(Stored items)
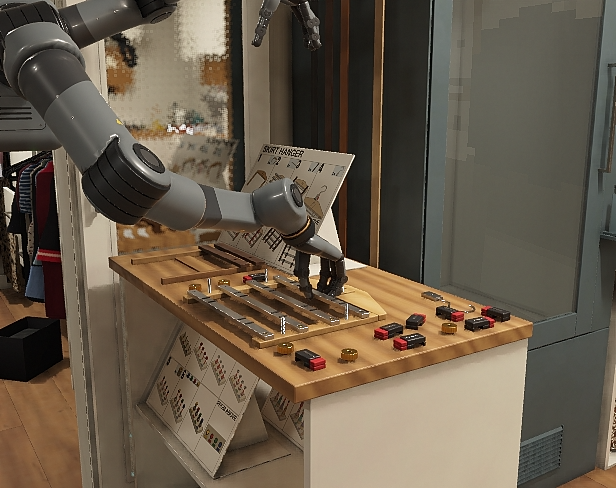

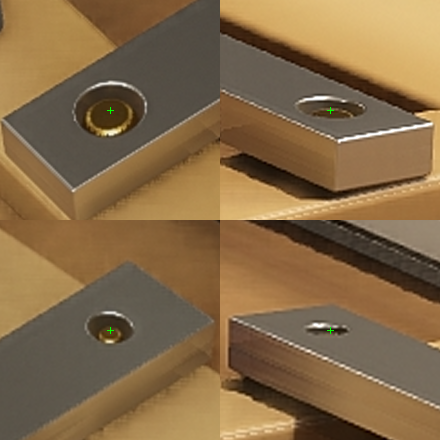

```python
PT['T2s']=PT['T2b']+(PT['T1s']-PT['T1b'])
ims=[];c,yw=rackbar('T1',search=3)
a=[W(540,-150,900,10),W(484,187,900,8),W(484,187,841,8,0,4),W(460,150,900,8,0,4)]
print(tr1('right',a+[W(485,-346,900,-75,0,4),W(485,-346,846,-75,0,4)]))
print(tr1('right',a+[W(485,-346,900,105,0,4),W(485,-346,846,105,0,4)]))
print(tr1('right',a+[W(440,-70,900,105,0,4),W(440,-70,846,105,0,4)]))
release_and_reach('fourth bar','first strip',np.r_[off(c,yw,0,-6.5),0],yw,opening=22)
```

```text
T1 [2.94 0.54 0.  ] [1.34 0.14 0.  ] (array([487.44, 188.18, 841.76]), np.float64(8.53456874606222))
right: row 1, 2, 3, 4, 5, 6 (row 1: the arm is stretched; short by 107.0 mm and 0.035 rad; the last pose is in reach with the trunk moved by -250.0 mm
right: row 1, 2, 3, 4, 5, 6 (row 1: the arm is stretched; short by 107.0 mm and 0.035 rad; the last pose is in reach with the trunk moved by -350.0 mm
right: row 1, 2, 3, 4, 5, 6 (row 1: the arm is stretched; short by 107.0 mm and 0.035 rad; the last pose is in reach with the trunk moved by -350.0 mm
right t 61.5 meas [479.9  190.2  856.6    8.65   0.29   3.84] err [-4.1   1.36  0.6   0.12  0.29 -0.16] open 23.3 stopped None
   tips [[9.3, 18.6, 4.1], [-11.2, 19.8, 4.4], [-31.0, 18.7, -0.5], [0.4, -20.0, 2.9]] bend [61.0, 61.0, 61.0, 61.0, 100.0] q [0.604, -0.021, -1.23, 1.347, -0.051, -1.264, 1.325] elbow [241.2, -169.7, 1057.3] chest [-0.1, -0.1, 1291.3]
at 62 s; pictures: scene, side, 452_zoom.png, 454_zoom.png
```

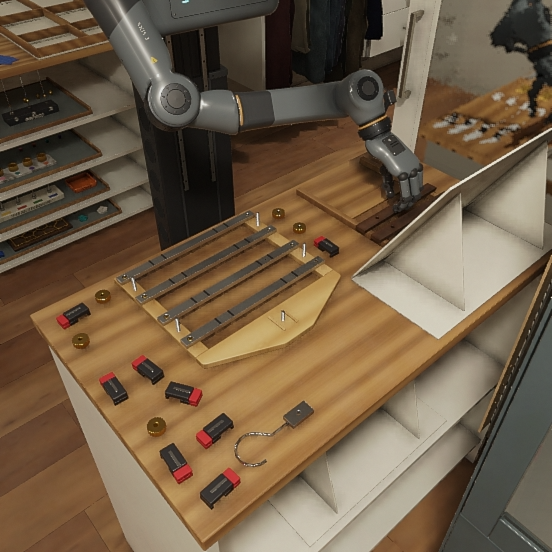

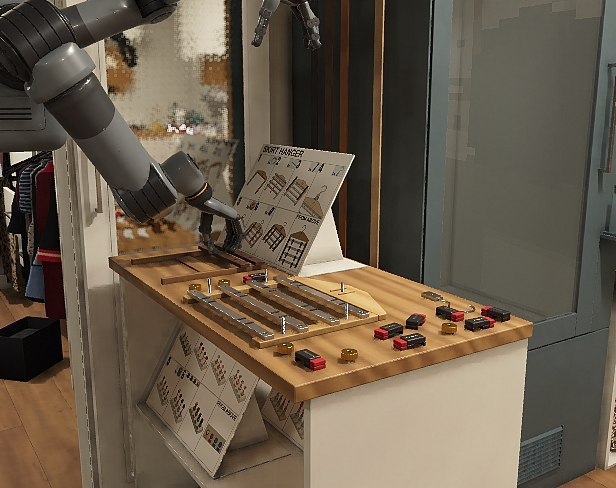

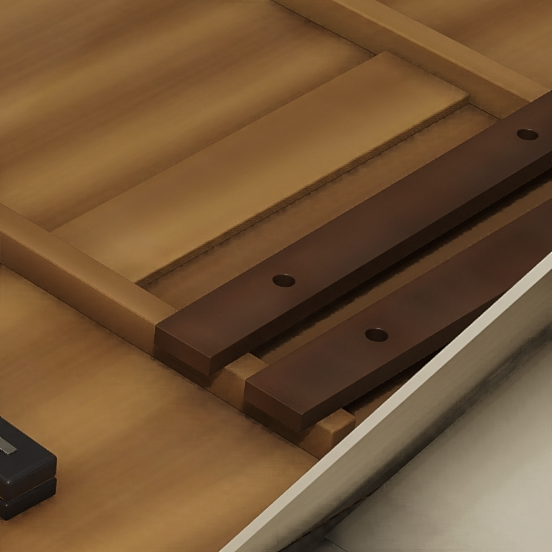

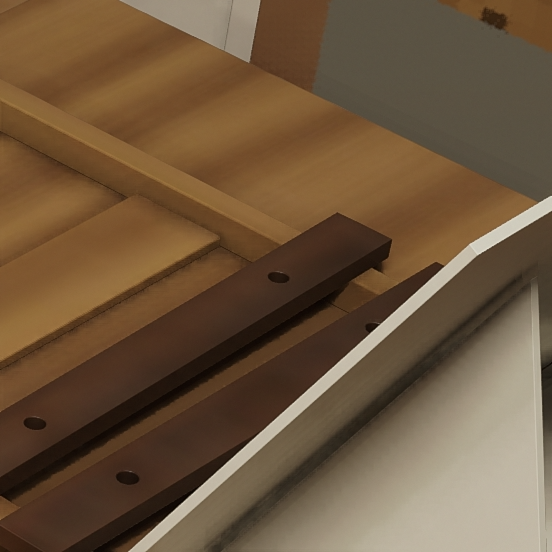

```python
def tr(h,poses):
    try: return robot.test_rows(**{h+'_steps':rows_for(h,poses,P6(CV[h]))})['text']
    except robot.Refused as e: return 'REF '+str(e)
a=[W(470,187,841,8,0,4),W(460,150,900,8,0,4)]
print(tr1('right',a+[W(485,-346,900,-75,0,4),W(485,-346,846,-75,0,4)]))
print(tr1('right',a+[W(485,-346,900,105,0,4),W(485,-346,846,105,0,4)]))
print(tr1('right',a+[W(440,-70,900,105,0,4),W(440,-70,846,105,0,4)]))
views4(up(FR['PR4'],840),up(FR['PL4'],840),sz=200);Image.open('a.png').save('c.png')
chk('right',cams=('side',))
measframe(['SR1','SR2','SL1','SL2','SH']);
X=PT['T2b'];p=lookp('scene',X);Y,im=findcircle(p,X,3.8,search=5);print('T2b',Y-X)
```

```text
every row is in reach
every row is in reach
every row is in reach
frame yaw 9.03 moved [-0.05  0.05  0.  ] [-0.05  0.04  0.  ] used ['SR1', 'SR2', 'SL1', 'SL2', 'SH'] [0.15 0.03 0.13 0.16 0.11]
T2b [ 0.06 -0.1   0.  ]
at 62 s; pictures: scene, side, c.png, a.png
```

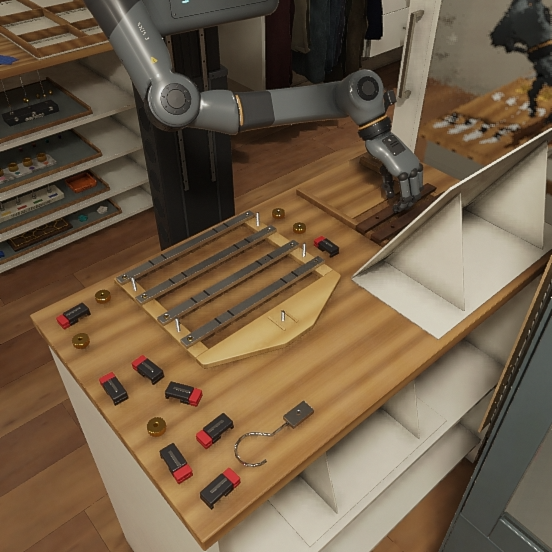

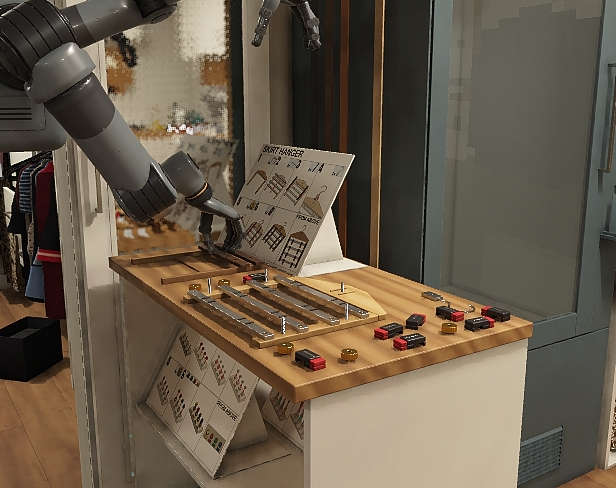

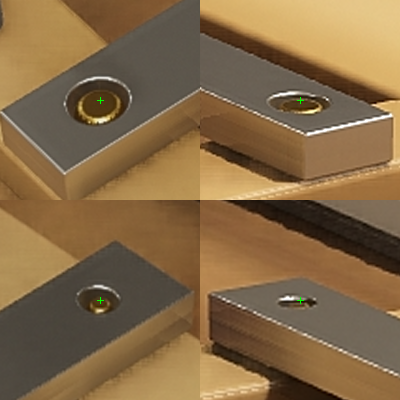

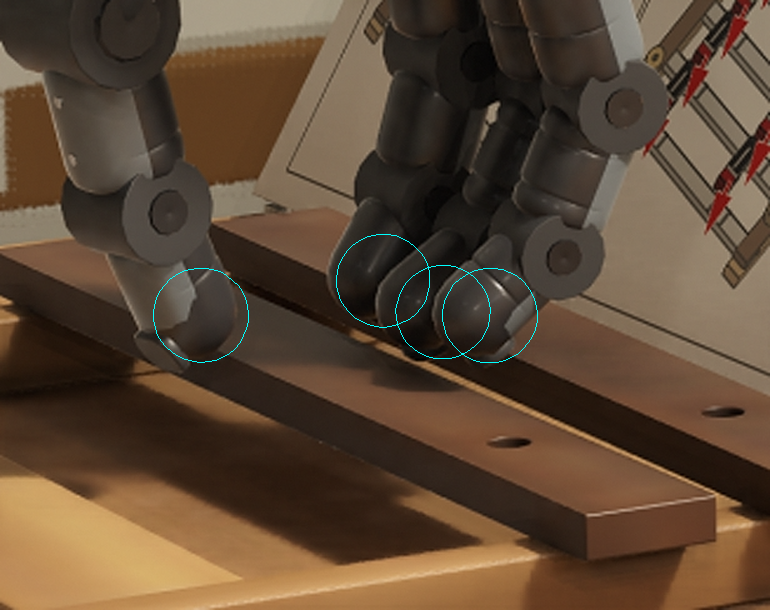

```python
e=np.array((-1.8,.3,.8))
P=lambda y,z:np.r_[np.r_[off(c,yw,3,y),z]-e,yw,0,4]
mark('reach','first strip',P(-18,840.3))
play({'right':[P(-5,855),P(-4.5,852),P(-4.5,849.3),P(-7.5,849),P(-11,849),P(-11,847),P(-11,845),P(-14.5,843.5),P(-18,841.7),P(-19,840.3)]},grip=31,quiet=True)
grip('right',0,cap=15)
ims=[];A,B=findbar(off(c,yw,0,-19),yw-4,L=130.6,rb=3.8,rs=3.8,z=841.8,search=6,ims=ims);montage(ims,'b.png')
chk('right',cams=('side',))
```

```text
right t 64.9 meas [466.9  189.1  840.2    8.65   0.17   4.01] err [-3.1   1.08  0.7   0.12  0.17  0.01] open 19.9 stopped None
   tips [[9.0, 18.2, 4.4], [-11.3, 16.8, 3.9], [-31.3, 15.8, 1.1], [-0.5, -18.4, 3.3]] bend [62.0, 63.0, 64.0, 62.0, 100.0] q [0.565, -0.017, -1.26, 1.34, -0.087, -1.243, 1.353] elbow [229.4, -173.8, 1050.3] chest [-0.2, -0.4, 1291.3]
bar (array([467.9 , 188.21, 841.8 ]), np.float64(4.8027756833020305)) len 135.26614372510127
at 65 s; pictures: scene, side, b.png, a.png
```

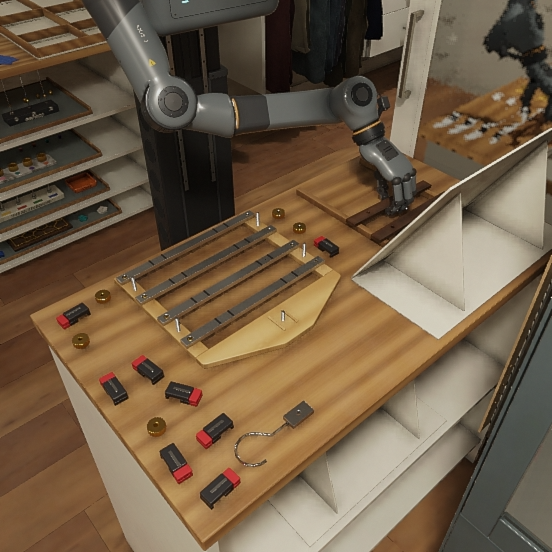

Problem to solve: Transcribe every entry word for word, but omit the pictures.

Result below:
```python
PT['T2s']=PT['T2b']+(PT['T1s']-PT['T1b'])
ims=[];c,yw=rackbar('T1',search=3)
a=[W(540,-150,900,10),W(484,187,900,8),W(484,187,841,8,0,4),W(460,150,900,8,0,4)]
print(tr1('right',a+[W(485,-346,900,-75,0,4),W(485,-346,846,-75,0,4)]))
print(tr1('right',a+[W(485,-346,900,105,0,4),W(485,-346,846,105,0,4)]))
print(tr1('right',a+[W(440,-70,900,105,0,4),W(440,-70,846,105,0,4)]))
release_and_reach('fourth bar','first strip',np.r_[off(c,yw,0,-6.5),0],yw,opening=22)
```

```text
T1 [2.94 0.54 0.  ] [1.34 0.14 0.  ] (array([487.44, 188.18, 841.76]), np.float64(8.53456874606222))
right: row 1, 2, 3, 4, 5, 6 (row 1: the arm is stretched; short by 107.0 mm and 0.035 rad; the last pose is in reach with the trunk moved by -250.0 mm
right: row 1, 2, 3, 4, 5, 6 (row 1: the arm is stretched; short by 107.0 mm and 0.035 rad; the last pose is in reach with the trunk moved by -350.0 mm
right: row 1, 2, 3, 4, 5, 6 (row 1: the arm is stretched; short by 107.0 mm and 0.035 rad; the last pose is in reach with the trunk moved by -350.0 mm
right t 61.5 meas [479.9  190.2  856.6    8.65   0.29   3.84] err [-4.1   1.36  0.6   0.12  0.29 -0.16] open 23.3 stopped None
   tips [[9.3, 18.6, 4.1], [-11.2, 19.8, 4.4], [-31.0, 18.7, -0.5], [0.4, -20.0, 2.9]] bend [61.0, 61.0, 61.0, 61.0, 100.0] q [0.604, -0.021, -1.23, 1.347, -0.051, -1.264, 1.325] elbow [241.2, -169.7, 1057.3] chest [-0.1, -0.1, 1291.3]
at 62 s; pictures: scene, side, 452_zoom.png, 454_zoom.png
```





```python
def tr(h,poses):
    try: return robot.test_rows(**{h+'_steps':rows_for(h,poses,P6(CV[h]))})['text']
    except robot.Refused as e: return 'REF '+str(e)
a=[W(470,187,841,8,0,4),W(460,150,900,8,0,4)]
print(tr1('right',a+[W(485,-346,900,-75,0,4),W(485,-346,846,-75,0,4)]))
print(tr1('right',a+[W(485,-346,900,105,0,4),W(485,-346,846,105,0,4)]))
print(tr1('right',a+[W(440,-70,900,105,0,4),W(440,-70,846,105,0,4)]))
views4(up(FR['PR4'],840),up(FR['PL4'],840),sz=200);Image.open('a.png').save('c.png')
chk('right',cams=('side',))
measframe(['SR1','SR2','SL1','SL2','SH']);
X=PT['T2b'];p=lookp('scene',X);Y,im=findcircle(p,X,3.8,search=5);print('T2b',Y-X)
```

```text
every row is in reach
every row is in reach
every row is in reach
frame yaw 9.03 moved [-0.05  0.05  0.  ] [-0.05  0.04  0.  ] used ['SR1', 'SR2', 'SL1', 'SL2', 'SH'] [0.15 0.03 0.13 0.16 0.11]
T2b [ 0.06 -0.1   0.  ]
at 62 s; pictures: scene, side, c.png, a.png
```





```python
e=np.array((-1.8,.3,.8))
P=lambda y,z:np.r_[np.r_[off(c,yw,3,y),z]-e,yw,0,4]
mark('reach','first strip',P(-18,840.3))
play({'right':[P(-5,855),P(-4.5,852),P(-4.5,849.3),P(-7.5,849),P(-11,849),P(-11,847),P(-11,845),P(-14.5,843.5),P(-18,841.7),P(-19,840.3)]},grip=31,quiet=True)
grip('right',0,cap=15)
ims=[];A,B=findbar(off(c,yw,0,-19),yw-4,L=130.6,rb=3.8,rs=3.8,z=841.8,search=6,ims=ims);montage(ims,'b.png')
chk('right',cams=('side',))
```

```text
right t 64.9 meas [466.9  189.1  840.2    8.65   0.17   4.01] err [-3.1   1.08  0.7   0.12  0.17  0.01] open 19.9 stopped None
   tips [[9.0, 18.2, 4.4], [-11.3, 16.8, 3.9], [-31.3, 15.8, 1.1], [-0.5, -18.4, 3.3]] bend [62.0, 63.0, 64.0, 62.0, 100.0] q [0.565, -0.017, -1.26, 1.34, -0.087, -1.243, 1.353] elbow [229.4, -173.8, 1050.3] chest [-0.2, -0.4, 1291.3]
bar (array([467.9 , 188.21, 841.8 ]), np.float64(4.8027756833020305)) len 135.26614372510127
at 65 s; pictures: scene, side, b.png, a.png
```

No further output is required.